There are important limitations to the present study. Because RNA was not isolated from individual tissues it is not possible to determine which specific tissue (cartilage, bone, meniscus, ligament, synovium) contributed to the changes in gene expression. Also, if a gene is expressed in a single tissue, pooling of tissues will reduce the signal to a lower level than what would have been observed in the individual tissue. That is the likely explanation for the overall lower levels of gene expression observed in the present study when compared to work using a single tissue. Based on the immunostaining for type III collagen, fibromodulin, and Prelp, as well as immunostaining for IL-33, periostin, and CCL21 reported in our previous study 
, it appears that multiple joint tissues can be responsible for changes in gene expression consistent with the joint operating as an organ rather than as individual tissues.

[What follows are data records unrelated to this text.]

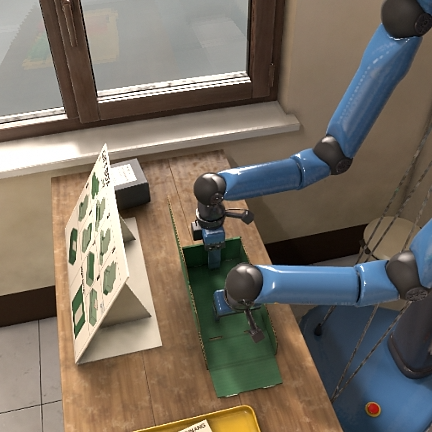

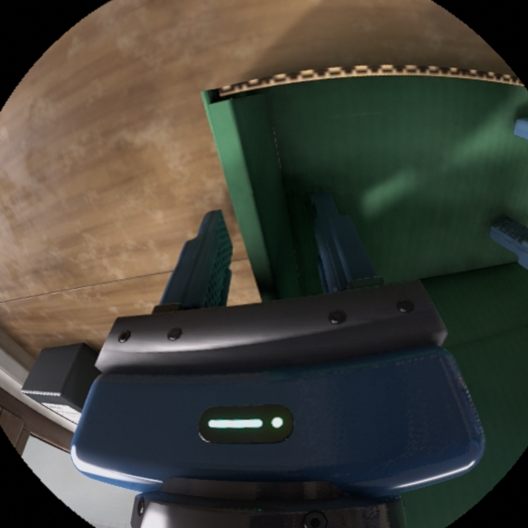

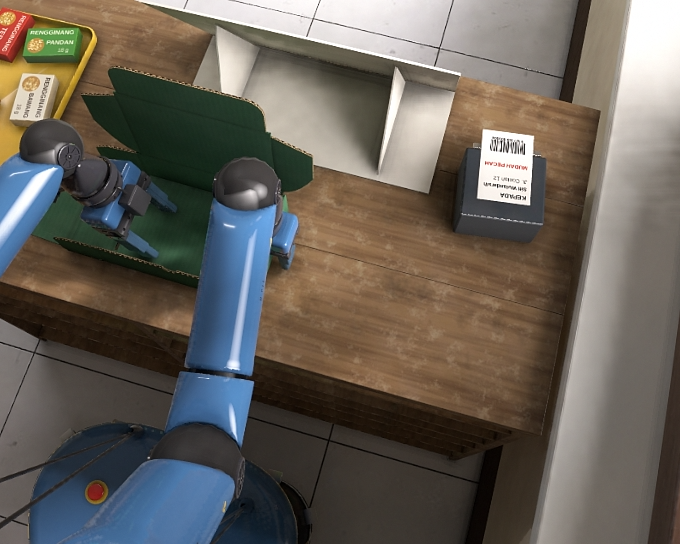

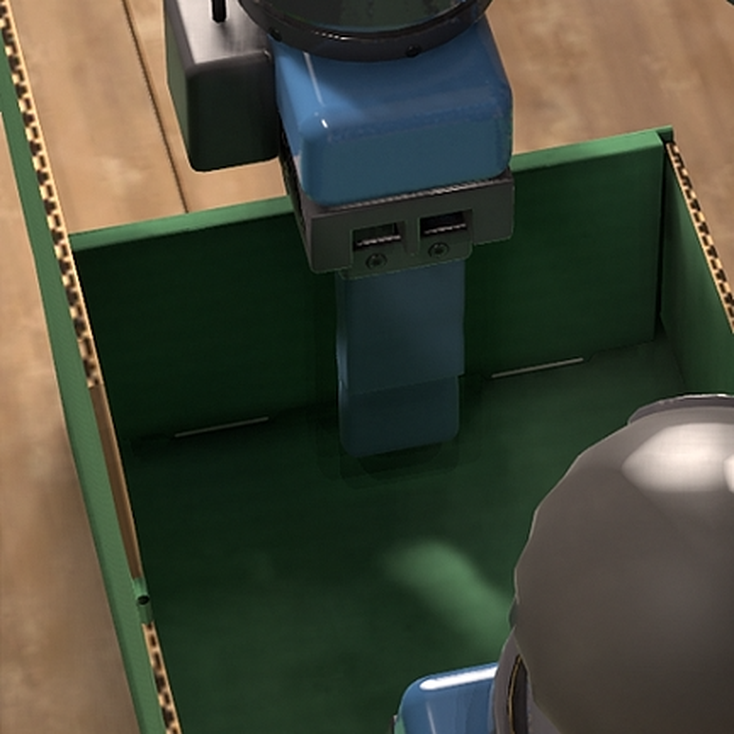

Therapeutic interventions for OA which target key processes occurring in multiple joint tissues rather than a single tissue should be more effective than those targeting a single tissue. Another limitation is that the DMM model may or may not reflect human OA disease pathogenesis. Certainly the histologic features in cartilage and bone are similar, but in human OA there may be more disease activity in the synovium than in the DMM model. Finally, we studied gene expression, and not protein production, and these do not always correlate. Immunohistochemical studies to assess changes at the protein level are not sensitive enough to detect differences noted at the level of gene expression, unless either the differences in expression are marked, or the protein being examined is only detected in diseased tissue and not in normal tissue.
Further studies will be needed to determine the importance of these findings for human OA. An important implication of the results is that the degree of response to an intervention given during a phasic process will depend on the timing of the intervention. Pre-clinical studies using animal models most often start the intervention at the same time or just after the start of the OA process while in human trials participants are likely to be at various stages of the disease process when the intervention is initiated. Finding markers of various disease stages in OA could be used to direct targeted therapy to the proper phase of the disease when the target is most active.